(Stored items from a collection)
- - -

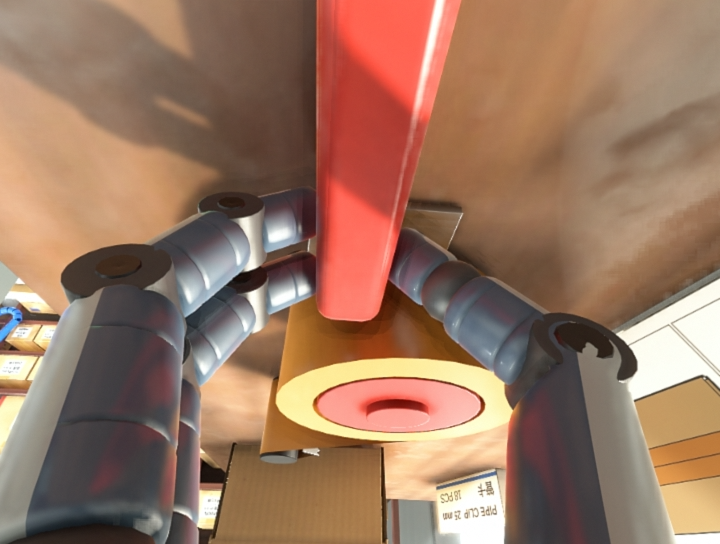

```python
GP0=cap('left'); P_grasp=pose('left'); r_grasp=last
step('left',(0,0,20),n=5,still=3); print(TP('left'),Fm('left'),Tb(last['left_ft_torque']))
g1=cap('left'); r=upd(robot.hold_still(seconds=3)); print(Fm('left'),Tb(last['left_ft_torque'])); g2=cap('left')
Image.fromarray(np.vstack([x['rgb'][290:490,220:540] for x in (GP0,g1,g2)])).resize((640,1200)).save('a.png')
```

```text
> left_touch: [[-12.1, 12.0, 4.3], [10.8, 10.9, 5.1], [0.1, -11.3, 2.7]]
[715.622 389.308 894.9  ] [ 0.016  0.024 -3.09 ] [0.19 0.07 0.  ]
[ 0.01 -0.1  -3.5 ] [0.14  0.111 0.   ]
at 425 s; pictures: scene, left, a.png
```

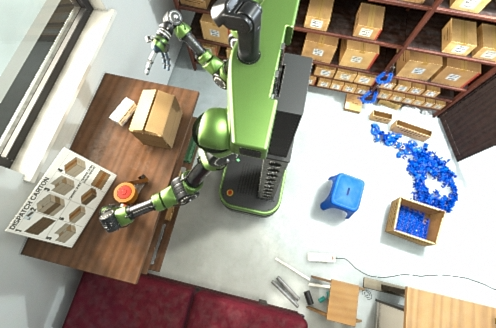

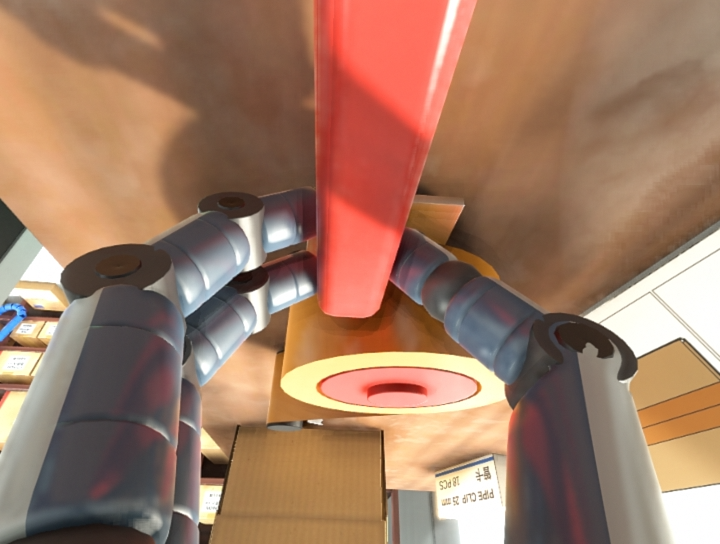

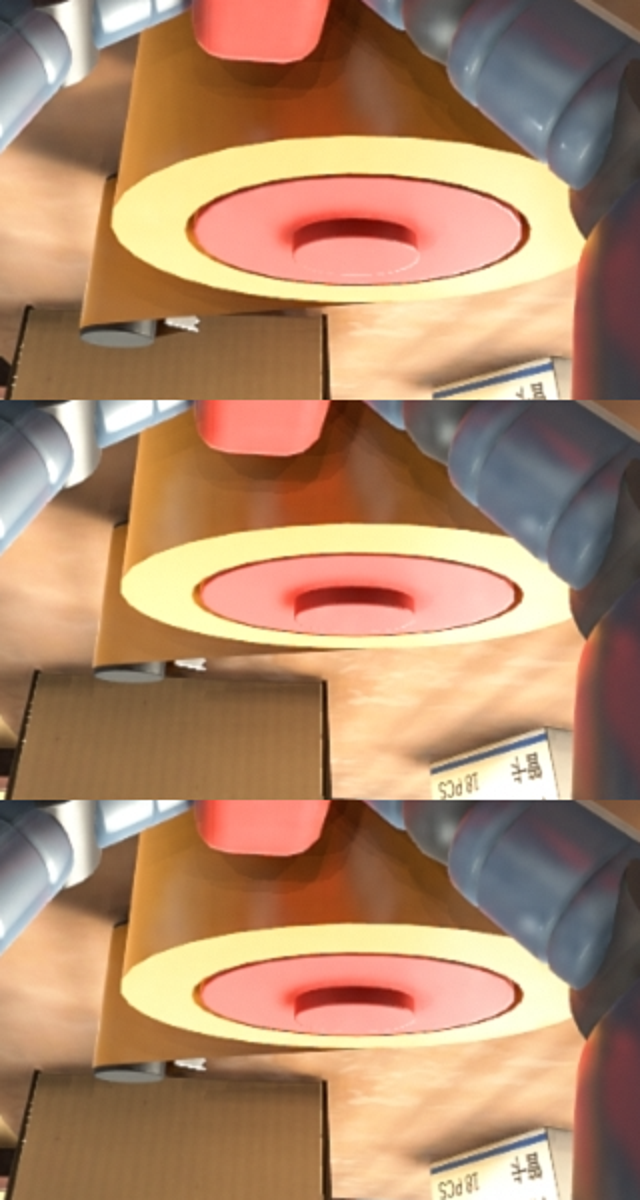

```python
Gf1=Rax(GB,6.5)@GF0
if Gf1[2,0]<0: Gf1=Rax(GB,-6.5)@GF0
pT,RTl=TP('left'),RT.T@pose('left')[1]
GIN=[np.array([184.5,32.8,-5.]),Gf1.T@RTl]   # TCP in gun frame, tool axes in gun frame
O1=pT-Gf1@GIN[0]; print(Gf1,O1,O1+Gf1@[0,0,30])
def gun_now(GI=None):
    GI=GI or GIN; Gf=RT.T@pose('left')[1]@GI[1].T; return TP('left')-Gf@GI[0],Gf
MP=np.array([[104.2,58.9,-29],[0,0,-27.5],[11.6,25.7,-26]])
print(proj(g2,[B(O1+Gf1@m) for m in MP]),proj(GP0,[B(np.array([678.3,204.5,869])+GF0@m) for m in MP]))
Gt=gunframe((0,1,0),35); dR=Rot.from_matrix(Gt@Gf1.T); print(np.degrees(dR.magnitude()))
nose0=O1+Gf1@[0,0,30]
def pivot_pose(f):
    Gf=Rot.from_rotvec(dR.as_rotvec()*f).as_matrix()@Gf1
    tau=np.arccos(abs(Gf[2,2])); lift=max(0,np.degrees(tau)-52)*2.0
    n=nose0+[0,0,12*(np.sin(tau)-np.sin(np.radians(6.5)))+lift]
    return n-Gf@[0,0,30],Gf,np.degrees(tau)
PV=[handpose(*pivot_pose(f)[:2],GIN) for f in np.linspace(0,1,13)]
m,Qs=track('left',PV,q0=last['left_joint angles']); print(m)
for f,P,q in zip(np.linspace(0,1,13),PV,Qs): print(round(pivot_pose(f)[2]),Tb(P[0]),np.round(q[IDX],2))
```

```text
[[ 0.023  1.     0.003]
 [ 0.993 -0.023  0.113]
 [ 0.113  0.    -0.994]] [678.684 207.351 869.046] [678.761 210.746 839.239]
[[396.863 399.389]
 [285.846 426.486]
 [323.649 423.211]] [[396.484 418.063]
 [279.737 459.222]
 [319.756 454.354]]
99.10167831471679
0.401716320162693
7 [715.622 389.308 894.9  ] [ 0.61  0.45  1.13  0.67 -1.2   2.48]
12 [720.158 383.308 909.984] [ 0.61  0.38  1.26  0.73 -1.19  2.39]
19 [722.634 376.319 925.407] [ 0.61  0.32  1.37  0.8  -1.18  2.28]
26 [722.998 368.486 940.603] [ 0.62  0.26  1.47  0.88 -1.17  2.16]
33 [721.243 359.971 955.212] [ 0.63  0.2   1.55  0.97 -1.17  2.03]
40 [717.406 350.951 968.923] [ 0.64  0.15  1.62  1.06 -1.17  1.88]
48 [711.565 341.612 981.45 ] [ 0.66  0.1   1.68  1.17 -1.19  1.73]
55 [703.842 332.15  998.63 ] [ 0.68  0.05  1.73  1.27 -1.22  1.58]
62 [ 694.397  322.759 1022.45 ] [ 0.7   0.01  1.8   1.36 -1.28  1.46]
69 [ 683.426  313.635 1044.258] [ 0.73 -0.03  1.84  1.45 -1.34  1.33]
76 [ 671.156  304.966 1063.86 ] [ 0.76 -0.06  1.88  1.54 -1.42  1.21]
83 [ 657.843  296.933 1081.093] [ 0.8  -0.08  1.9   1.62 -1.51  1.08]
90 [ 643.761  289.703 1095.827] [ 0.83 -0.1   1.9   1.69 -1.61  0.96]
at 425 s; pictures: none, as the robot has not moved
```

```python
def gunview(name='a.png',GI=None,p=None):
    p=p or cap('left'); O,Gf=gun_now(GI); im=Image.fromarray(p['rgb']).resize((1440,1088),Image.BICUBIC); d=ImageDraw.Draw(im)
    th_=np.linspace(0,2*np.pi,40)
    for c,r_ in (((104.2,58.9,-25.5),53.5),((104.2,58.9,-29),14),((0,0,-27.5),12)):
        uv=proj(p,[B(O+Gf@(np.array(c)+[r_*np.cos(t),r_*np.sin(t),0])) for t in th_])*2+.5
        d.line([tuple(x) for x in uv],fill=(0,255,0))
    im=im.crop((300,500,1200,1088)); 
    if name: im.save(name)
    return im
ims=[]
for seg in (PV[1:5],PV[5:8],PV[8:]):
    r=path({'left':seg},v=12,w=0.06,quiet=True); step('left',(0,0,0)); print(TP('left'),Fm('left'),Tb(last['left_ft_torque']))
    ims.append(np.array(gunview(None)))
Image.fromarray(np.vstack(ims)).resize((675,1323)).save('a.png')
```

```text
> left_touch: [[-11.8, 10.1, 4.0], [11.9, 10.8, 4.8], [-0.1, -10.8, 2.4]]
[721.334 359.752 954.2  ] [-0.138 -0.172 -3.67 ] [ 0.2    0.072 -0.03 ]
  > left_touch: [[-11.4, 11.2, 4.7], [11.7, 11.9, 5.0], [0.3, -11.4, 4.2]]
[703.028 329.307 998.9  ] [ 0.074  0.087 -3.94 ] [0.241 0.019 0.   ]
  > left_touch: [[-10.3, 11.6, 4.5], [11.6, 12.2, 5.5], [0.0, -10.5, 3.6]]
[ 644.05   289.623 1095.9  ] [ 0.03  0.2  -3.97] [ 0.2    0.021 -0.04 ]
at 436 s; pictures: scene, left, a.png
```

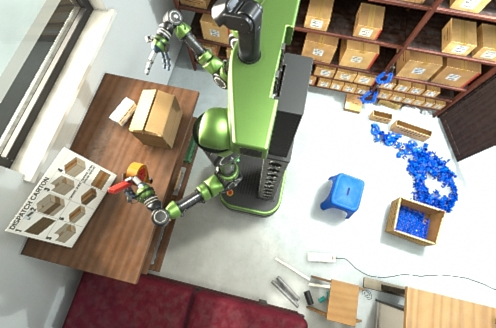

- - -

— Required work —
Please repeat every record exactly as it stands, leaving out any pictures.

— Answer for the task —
```python
GP0=cap('left'); P_grasp=pose('left'); r_grasp=last
step('left',(0,0,20),n=5,still=3); print(TP('left'),Fm('left'),Tb(last['left_ft_torque']))
g1=cap('left'); r=upd(robot.hold_still(seconds=3)); print(Fm('left'),Tb(last['left_ft_torque'])); g2=cap('left')
Image.fromarray(np.vstack([x['rgb'][290:490,220:540] for x in (GP0,g1,g2)])).resize((640,1200)).save('a.png')
```

```text
> left_touch: [[-12.1, 12.0, 4.3], [10.8, 10.9, 5.1], [0.1, -11.3, 2.7]]
[715.622 389.308 894.9  ] [ 0.016  0.024 -3.09 ] [0.19 0.07 0.  ]
[ 0.01 -0.1  -3.5 ] [0.14  0.111 0.   ]
at 425 s; pictures: scene, left, a.png
```




```python
Gf1=Rax(GB,6.5)@GF0
if Gf1[2,0]<0: Gf1=Rax(GB,-6.5)@GF0
pT,RTl=TP('left'),RT.T@pose('left')[1]
GIN=[np.array([184.5,32.8,-5.]),Gf1.T@RTl]   # TCP in gun frame, tool axes in gun frame
O1=pT-Gf1@GIN[0]; print(Gf1,O1,O1+Gf1@[0,0,30])
def gun_now(GI=None):
    GI=GI or GIN; Gf=RT.T@pose('left')[1]@GI[1].T; return TP('left')-Gf@GI[0],Gf
MP=np.array([[104.2,58.9,-29],[0,0,-27.5],[11.6,25.7,-26]])
print(proj(g2,[B(O1+Gf1@m) for m in MP]),proj(GP0,[B(np.array([678.3,204.5,869])+GF0@m) for m in MP]))
Gt=gunframe((0,1,0),35); dR=Rot.from_matrix(Gt@Gf1.T); print(np.degrees(dR.magnitude()))
nose0=O1+Gf1@[0,0,30]
def pivot_pose(f):
    Gf=Rot.from_rotvec(dR.as_rotvec()*f).as_matrix()@Gf1
    tau=np.arccos(abs(Gf[2,2])); lift=max(0,np.degrees(tau)-52)*2.0
    n=nose0+[0,0,12*(np.sin(tau)-np.sin(np.radians(6.5)))+lift]
    return n-Gf@[0,0,30],Gf,np.degrees(tau)
PV=[handpose(*pivot_pose(f)[:2],GIN) for f in np.linspace(0,1,13)]
m,Qs=track('left',PV,q0=last['left_joint angles']); print(m)
for f,P,q in zip(np.linspace(0,1,13),PV,Qs): print(round(pivot_pose(f)[2]),Tb(P[0]),np.round(q[IDX],2))
```

```text
[[ 0.023  1.     0.003]
 [ 0.993 -0.023  0.113]
 [ 0.113  0.    -0.994]] [678.684 207.351 869.046] [678.761 210.746 839.239]
[[396.863 399.389]
 [285.846 426.486]
 [323.649 423.211]] [[396.484 418.063]
 [279.737 459.222]
 [319.756 454.354]]
99.10167831471679
0.401716320162693
7 [715.622 389.308 894.9  ] [ 0.61  0.45  1.13  0.67 -1.2   2.48]
12 [720.158 383.308 909.984] [ 0.61  0.38  1.26  0.73 -1.19  2.39]
19 [722.634 376.319 925.407] [ 0.61  0.32  1.37  0.8  -1.18  2.28]
26 [722.998 368.486 940.603] [ 0.62  0.26  1.47  0.88 -1.17  2.16]
33 [721.243 359.971 955.212] [ 0.63  0.2   1.55  0.97 -1.17  2.03]
40 [717.406 350.951 968.923] [ 0.64  0.15  1.62  1.06 -1.17  1.88]
48 [711.565 341.612 981.45 ] [ 0.66  0.1   1.68  1.17 -1.19  1.73]
55 [703.842 332.15  998.63 ] [ 0.68  0.05  1.73  1.27 -1.22  1.58]
62 [ 694.397  322.759 1022.45 ] [ 0.7   0.01  1.8   1.36 -1.28  1.46]
69 [ 683.426  313.635 1044.258] [ 0.73 -0.03  1.84  1.45 -1.34  1.33]
76 [ 671.156  304.966 1063.86 ] [ 0.76 -0.06  1.88  1.54 -1.42  1.21]
83 [ 657.843  296.933 1081.093] [ 0.8  -0.08  1.9   1.62 -1.51  1.08]
90 [ 643.761  289.703 1095.827] [ 0.83 -0.1   1.9   1.69 -1.61  0.96]
at 425 s; pictures: none, as the robot has not moved
```

```python
def gunview(name='a.png',GI=None,p=None):
    p=p or cap('left'); O,Gf=gun_now(GI); im=Image.fromarray(p['rgb']).resize((1440,1088),Image.BICUBIC); d=ImageDraw.Draw(im)
    th_=np.linspace(0,2*np.pi,40)
    for c,r_ in (((104.2,58.9,-25.5),53.5),((104.2,58.9,-29),14),((0,0,-27.5),12)):
        uv=proj(p,[B(O+Gf@(np.array(c)+[r_*np.cos(t),r_*np.sin(t),0])) for t in th_])*2+.5
        d.line([tuple(x) for x in uv],fill=(0,255,0))
    im=im.crop((300,500,1200,1088)); 
    if name: im.save(name)
    return im
ims=[]
for seg in (PV[1:5],PV[5:8],PV[8:]):
    r=path({'left':seg},v=12,w=0.06,quiet=True); step('left',(0,0,0)); print(TP('left'),Fm('left'),Tb(last['left_ft_torque']))
    ims.append(np.array(gunview(None)))
Image.fromarray(np.vstack(ims)).resize((675,1323)).save('a.png')
```

```text
> left_touch: [[-11.8, 10.1, 4.0], [11.9, 10.8, 4.8], [-0.1, -10.8, 2.4]]
[721.334 359.752 954.2  ] [-0.138 -0.172 -3.67 ] [ 0.2    0.072 -0.03 ]
  > left_touch: [[-11.4, 11.2, 4.7], [11.7, 11.9, 5.0], [0.3, -11.4, 4.2]]
[703.028 329.307 998.9  ] [ 0.074  0.087 -3.94 ] [0.241 0.019 0.   ]
  > left_touch: [[-10.3, 11.6, 4.5], [11.6, 12.2, 5.5], [0.0, -10.5, 3.6]]
[ 644.05   289.623 1095.9  ] [ 0.03  0.2  -3.97] [ 0.2    0.021 -0.04 ]
at 436 s; pictures: scene, left, a.png
```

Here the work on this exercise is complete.